First, remove the chickpea skins.
This is one of those mind-numbing tasks that takes a little time but I'm telling you, it really is worth it! Removing the chickpea skins is the other reason why this hummus is so smooth and creamy. It also makes it much easier to digest, so if you tend to get a bit bloated with beans and chickpeas then this could definitely help!
To remove the chickpea skin, pick up a chickpea and pinch the end of it, pushing the chickpea up and out of its skin. You will get pretty fast at this task after you've done a few.
Add ingredients to a food processor.
I prefer to use a food processor to make hummus, rather than a blender. You can use a high-powered blender, however you will need to scrape down the sides of the blender throughout so it blends evenly. Add the chickpeas, tahini (sesame paste), garlic cloves, olive oil, lemon juice, chickpea liquid and sea salt flakes to the food processor. Place the lid on and blend until smooth and creamy.
Adjust for seasoning.
Have a taste of the hummus and add more salt if desired. At this point, if you think you would like a more lemony flavor you can add some lemon zest as well. Personally I love it just as it is.
Warm the Pita.
There are a few different ways to warm up the pita bread. You can either wrap it in aluminium foil and place into a 180 degree (356 F) oven for around 10 minutes. Or you can warm pita in the microwave for around 1 minute and 30 seconds.
To make pita chips; cut the pita into wedges, place onto a baking tray and bake at a 180 degree Celsius (356 F) oven. Bake for around 10 minutes or until golden and crisp.
I love serving hummus topped with a little olive oil, some extra chickpeas and a dusting of dukkah. Serve alongside sliced fresh veggies warmed pita.
Store the leftover hummus in an airtight container in the fridge for up to 4 days.

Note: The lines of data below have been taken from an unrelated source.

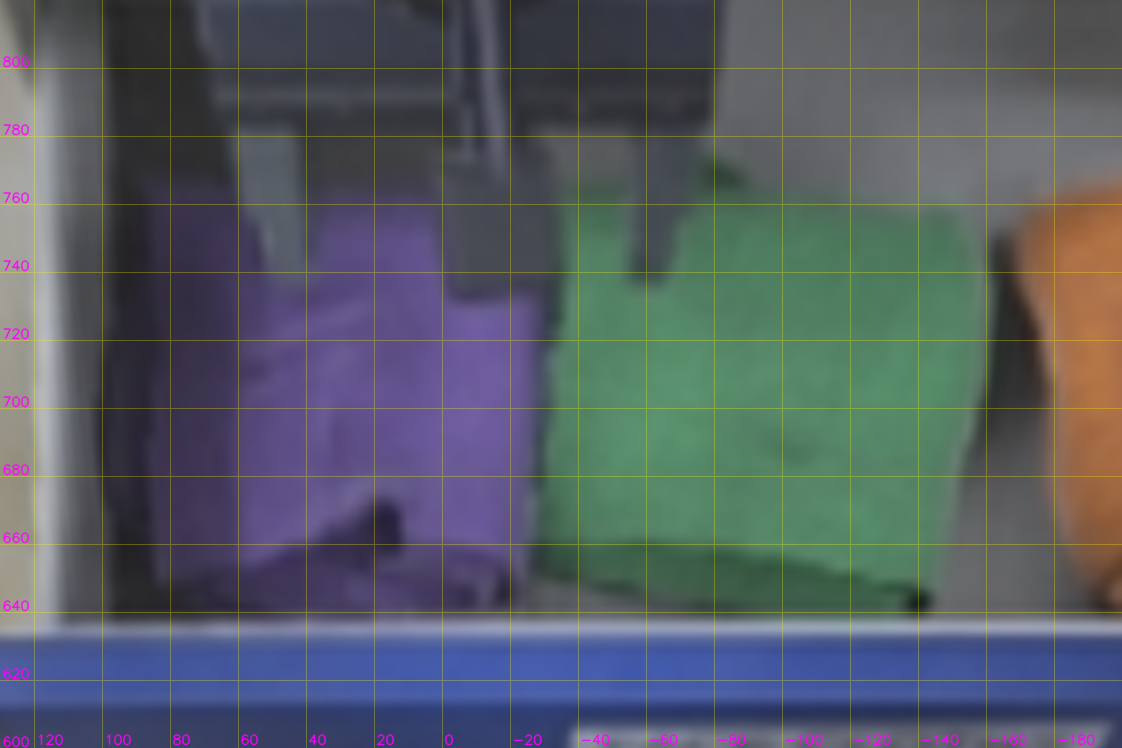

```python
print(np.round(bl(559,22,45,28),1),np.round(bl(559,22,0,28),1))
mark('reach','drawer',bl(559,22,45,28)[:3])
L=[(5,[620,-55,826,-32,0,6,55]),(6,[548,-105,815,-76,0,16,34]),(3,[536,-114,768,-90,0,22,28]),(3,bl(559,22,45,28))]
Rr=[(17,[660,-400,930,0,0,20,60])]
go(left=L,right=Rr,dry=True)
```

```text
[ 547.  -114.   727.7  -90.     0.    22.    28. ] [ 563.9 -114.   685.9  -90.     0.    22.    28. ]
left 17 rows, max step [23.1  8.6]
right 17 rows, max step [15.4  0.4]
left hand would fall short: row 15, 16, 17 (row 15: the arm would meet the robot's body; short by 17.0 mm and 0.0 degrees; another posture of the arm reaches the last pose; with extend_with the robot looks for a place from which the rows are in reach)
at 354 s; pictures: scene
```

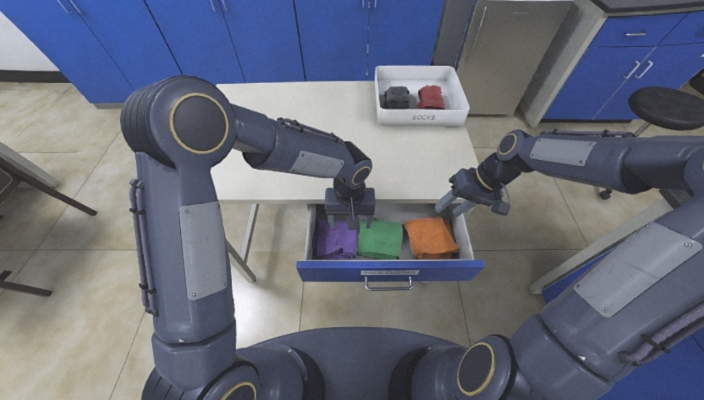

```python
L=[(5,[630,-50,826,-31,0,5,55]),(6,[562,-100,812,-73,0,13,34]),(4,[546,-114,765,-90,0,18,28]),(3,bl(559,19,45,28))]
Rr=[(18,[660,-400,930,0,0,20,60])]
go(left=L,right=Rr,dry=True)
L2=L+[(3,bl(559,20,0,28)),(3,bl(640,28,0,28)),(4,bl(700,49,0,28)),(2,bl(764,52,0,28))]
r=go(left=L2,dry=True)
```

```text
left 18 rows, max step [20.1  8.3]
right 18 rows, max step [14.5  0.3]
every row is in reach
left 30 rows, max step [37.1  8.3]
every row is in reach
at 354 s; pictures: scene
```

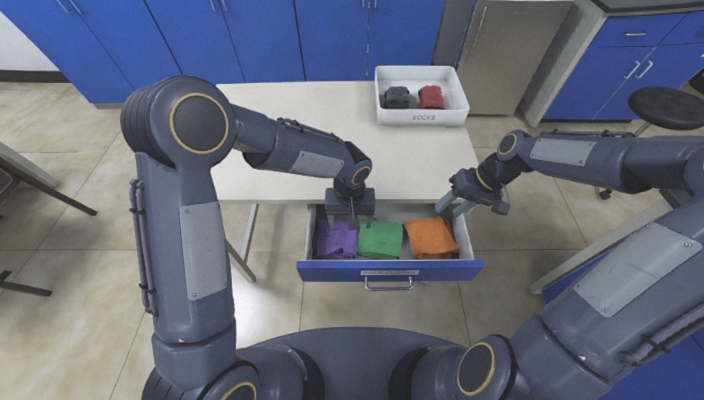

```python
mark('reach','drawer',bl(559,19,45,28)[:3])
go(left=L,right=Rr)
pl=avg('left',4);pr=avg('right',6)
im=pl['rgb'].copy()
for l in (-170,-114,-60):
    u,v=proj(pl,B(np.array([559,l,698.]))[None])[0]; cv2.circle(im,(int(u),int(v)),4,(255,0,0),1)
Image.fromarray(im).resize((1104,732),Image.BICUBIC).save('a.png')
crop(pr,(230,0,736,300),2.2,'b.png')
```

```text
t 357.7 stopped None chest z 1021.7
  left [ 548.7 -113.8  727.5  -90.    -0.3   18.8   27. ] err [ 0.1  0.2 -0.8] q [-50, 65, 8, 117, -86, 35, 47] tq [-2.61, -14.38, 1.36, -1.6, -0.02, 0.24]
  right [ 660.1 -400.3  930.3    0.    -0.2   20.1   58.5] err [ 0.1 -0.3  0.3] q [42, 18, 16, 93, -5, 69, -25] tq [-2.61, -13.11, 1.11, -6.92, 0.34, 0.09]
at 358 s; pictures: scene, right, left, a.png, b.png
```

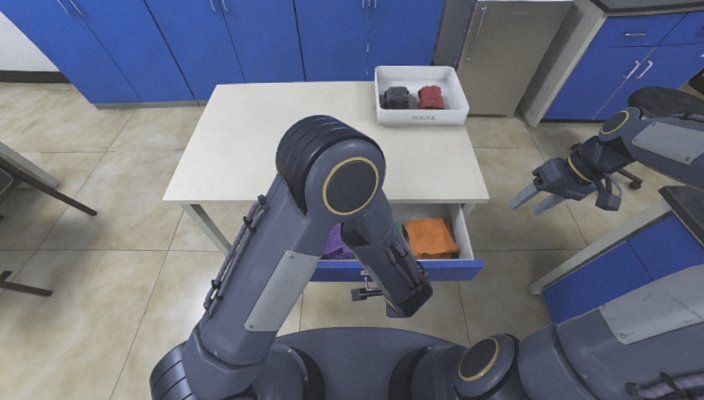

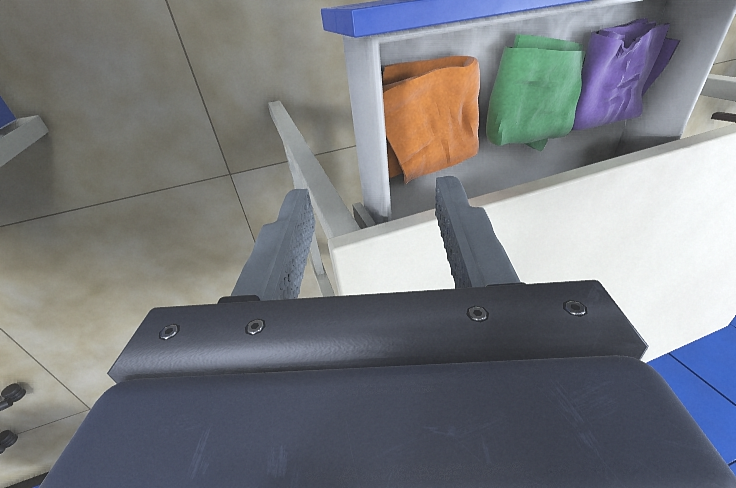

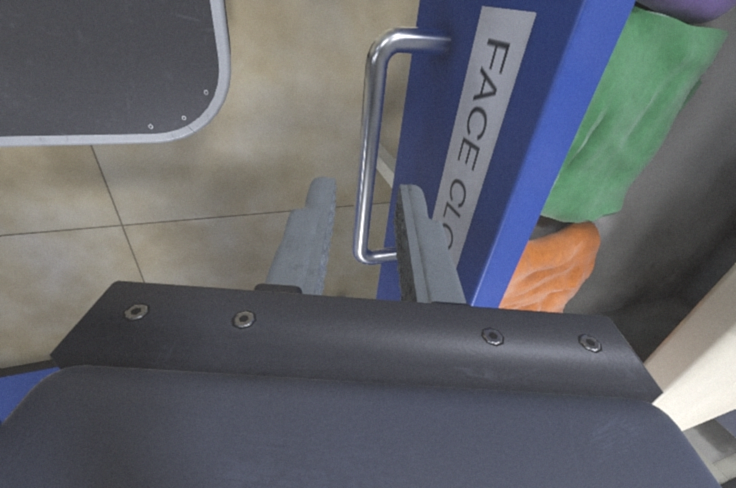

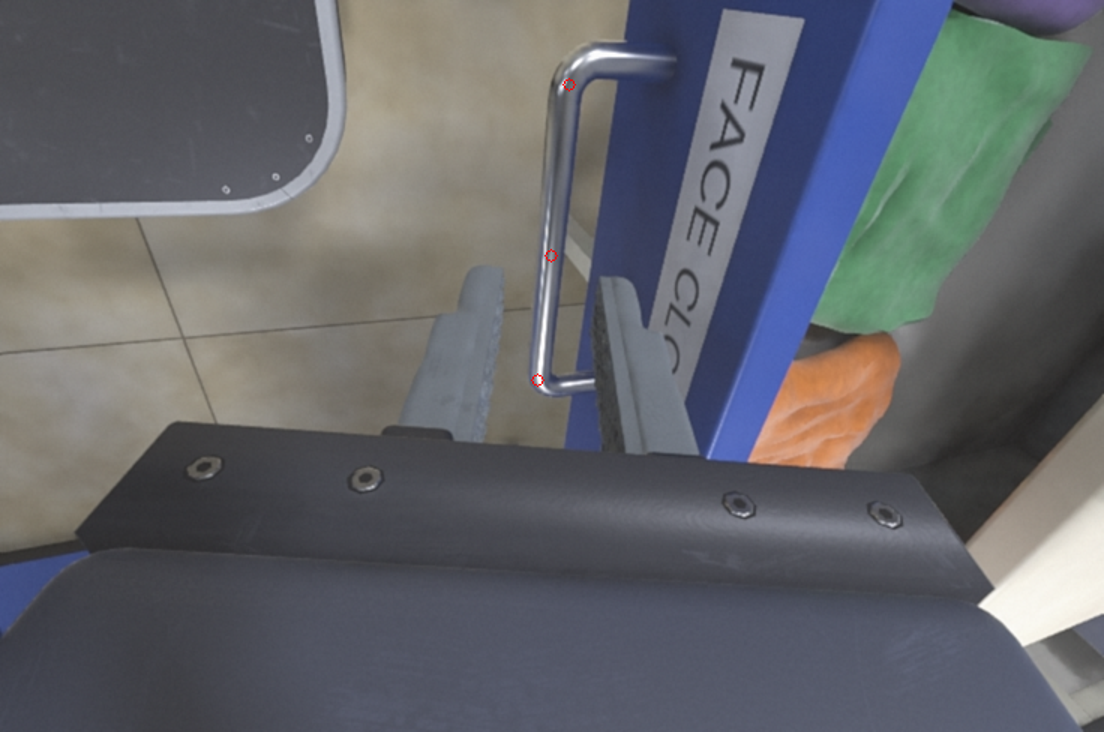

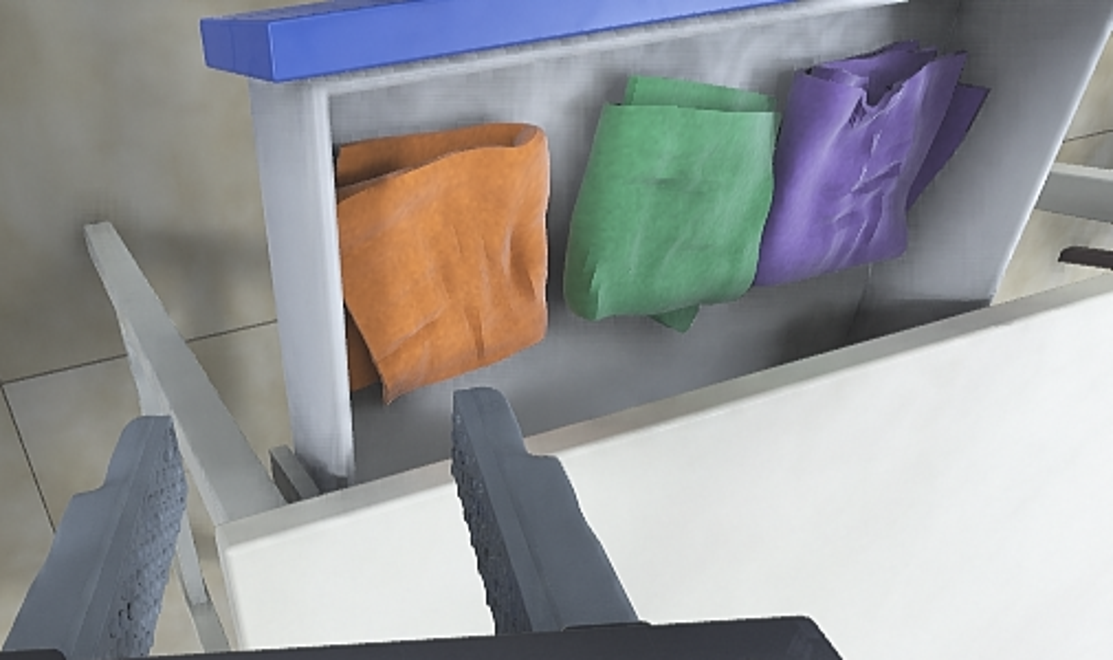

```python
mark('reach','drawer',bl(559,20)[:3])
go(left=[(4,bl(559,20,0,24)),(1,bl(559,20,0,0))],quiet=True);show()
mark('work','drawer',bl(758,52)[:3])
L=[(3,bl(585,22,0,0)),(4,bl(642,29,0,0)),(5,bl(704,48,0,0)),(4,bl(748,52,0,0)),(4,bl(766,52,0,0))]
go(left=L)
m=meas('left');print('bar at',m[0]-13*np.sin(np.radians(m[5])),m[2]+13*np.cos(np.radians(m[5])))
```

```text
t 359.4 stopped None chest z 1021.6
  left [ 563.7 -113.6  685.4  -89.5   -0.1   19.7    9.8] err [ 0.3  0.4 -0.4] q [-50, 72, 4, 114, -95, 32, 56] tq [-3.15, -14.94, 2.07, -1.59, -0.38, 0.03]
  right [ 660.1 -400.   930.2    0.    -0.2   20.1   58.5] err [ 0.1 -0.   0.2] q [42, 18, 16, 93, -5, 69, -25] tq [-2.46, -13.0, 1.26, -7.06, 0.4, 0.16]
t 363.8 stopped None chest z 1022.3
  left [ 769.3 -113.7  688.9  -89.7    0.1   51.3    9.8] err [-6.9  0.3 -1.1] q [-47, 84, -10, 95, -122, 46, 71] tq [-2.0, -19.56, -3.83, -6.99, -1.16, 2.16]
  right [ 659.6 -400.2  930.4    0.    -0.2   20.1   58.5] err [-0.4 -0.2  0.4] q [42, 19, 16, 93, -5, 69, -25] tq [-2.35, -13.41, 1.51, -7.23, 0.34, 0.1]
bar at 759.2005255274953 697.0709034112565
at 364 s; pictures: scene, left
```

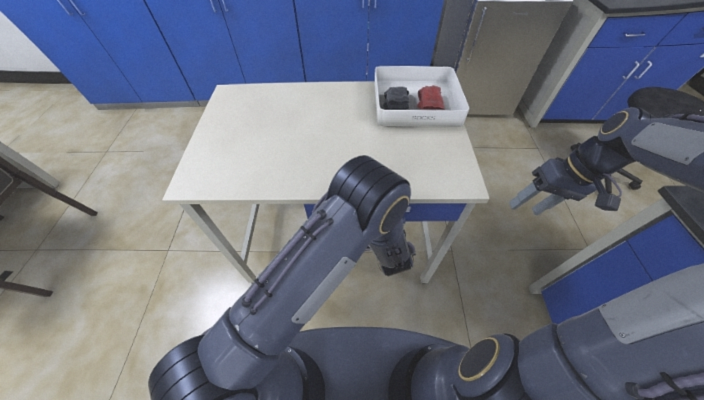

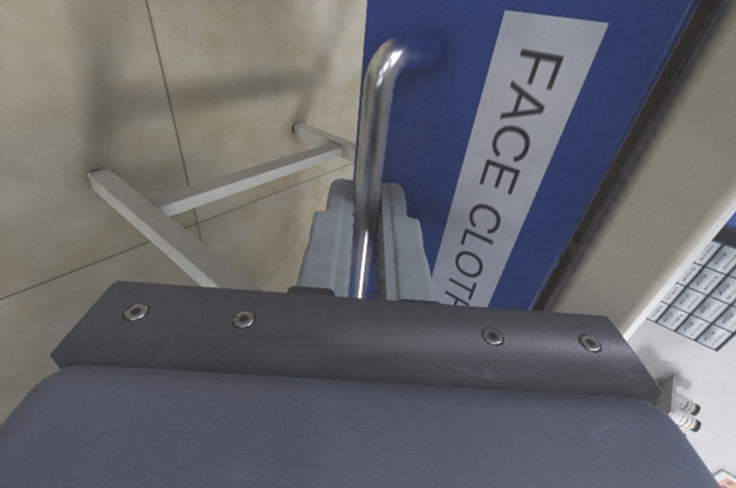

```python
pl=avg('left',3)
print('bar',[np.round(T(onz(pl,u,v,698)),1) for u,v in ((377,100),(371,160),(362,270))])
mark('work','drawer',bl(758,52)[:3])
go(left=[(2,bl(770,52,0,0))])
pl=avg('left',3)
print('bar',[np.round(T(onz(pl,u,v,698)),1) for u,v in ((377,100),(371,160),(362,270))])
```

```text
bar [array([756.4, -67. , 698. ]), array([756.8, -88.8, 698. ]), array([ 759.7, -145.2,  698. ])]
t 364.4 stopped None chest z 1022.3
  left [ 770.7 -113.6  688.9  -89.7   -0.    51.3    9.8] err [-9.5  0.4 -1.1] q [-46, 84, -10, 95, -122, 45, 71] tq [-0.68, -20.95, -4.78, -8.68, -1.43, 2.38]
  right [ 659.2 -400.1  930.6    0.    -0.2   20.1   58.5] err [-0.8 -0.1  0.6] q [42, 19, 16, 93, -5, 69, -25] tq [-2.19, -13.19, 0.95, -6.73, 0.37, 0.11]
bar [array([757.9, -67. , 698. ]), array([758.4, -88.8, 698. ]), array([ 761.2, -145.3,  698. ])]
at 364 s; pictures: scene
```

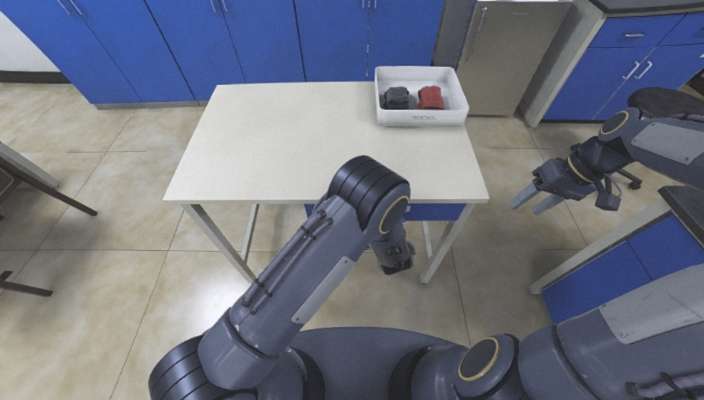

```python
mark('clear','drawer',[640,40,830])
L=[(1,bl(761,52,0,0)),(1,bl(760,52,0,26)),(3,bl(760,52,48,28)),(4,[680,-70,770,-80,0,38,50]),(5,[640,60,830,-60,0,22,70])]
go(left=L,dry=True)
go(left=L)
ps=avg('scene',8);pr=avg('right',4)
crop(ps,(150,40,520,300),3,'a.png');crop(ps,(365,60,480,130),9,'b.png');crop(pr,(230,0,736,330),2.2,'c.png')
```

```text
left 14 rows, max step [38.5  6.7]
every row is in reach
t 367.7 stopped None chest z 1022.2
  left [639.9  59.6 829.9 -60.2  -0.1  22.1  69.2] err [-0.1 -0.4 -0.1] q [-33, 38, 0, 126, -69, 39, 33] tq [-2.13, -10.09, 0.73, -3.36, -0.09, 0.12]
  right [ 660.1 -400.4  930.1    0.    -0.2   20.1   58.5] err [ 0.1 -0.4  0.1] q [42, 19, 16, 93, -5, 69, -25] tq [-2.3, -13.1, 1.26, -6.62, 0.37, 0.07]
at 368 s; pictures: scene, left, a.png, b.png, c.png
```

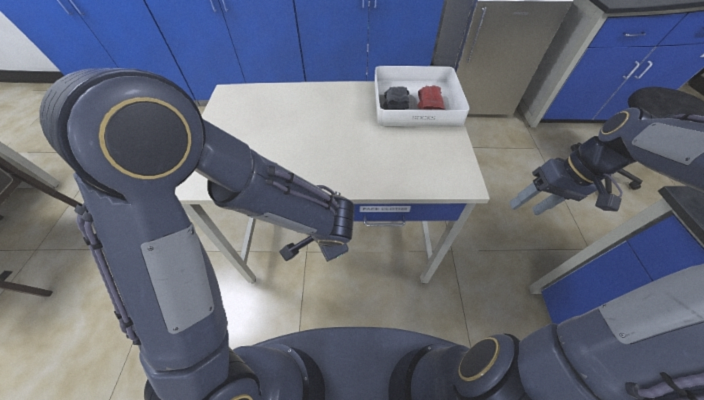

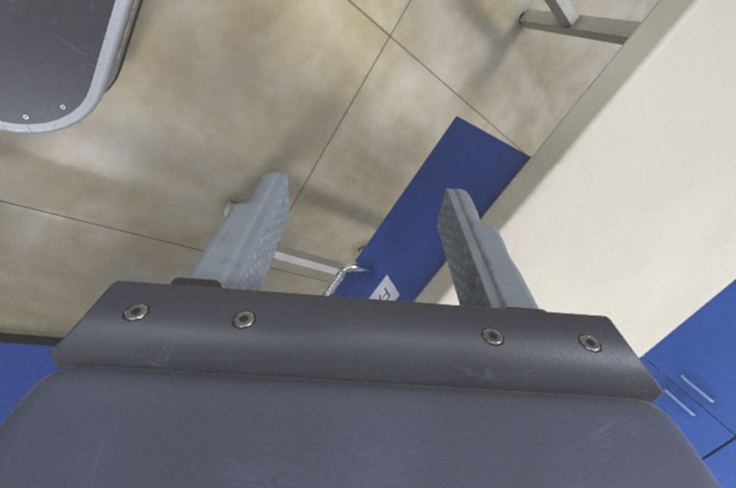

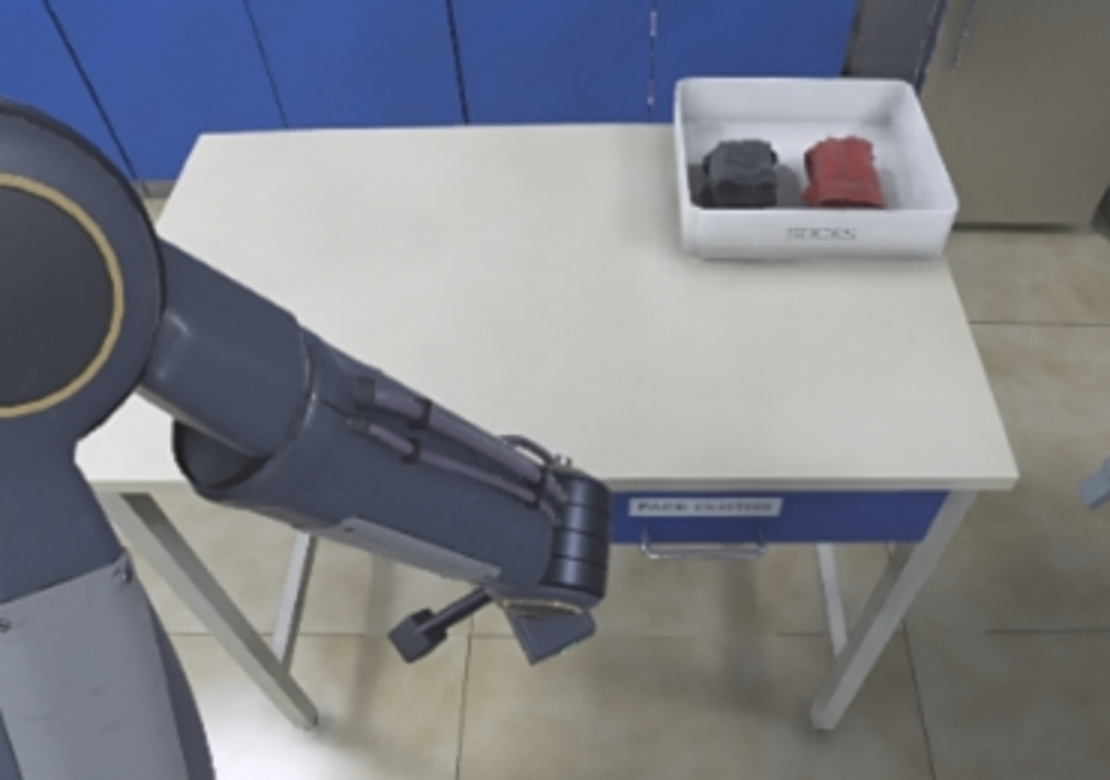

One of the best things about hummus is how easy it is to mix it up with different flavors. Here are some fun variations to this hummus recipe.
- spicy - add a pinch of cayenne pepper or chilli powder to the hummus while blending. Add more to suit your spice preference. Top with chilli flakes to serve.
- sun-dried tomato hummus - add ¼ cup sun-dried tomatoes to the food processor along with the other hummus ingredients and blend until smooth.
- sweet potato - add ½ cup of roasted sweet potatoes to the food processor along with the other hummus ingredients and blend until smooth.
- Blender or food processor
- Small bow
- Measuring Cups and Spoons
- 2 cans chickpeas
- 4 tablespoon tahini
- 4 tablespoon aquafaba (chickpea water)
- ¼ cup extra virgin olive oil
- 1 clove garlic skins removed
- 80 mL lemon juice fresh
- sea salt to season
- pita bread
- Drain chickpeas by pouring contents of tin into sieve over a bowl. Set aside aquafaba (chickpea liquid) for later.
- Tip the chickpeas onto a clean, unused tea towel and start removing the skins by gently squeezing each chickpea to pop it out of its skin. Repeat until all of the chickpeas have skins removed. This step is optional, however makes the hummus more easily digested and really smooth.
- Place chickpeas into a food processor as well as lemon juice, tahini, garlic clove, extra virgin olive oil, a pinch of sea salt and chickpea liquid.
- Blend on high until smooth and creamy. Taste test and add more salt if necessary.
- Pour contents into a serving dish and top with extra virgin olive oil, dukkah and extra chickpeas if desired. Serve with warmed pita bread.
StorageStore leftover hummus in an airtight container in the fridge for 4-5 days.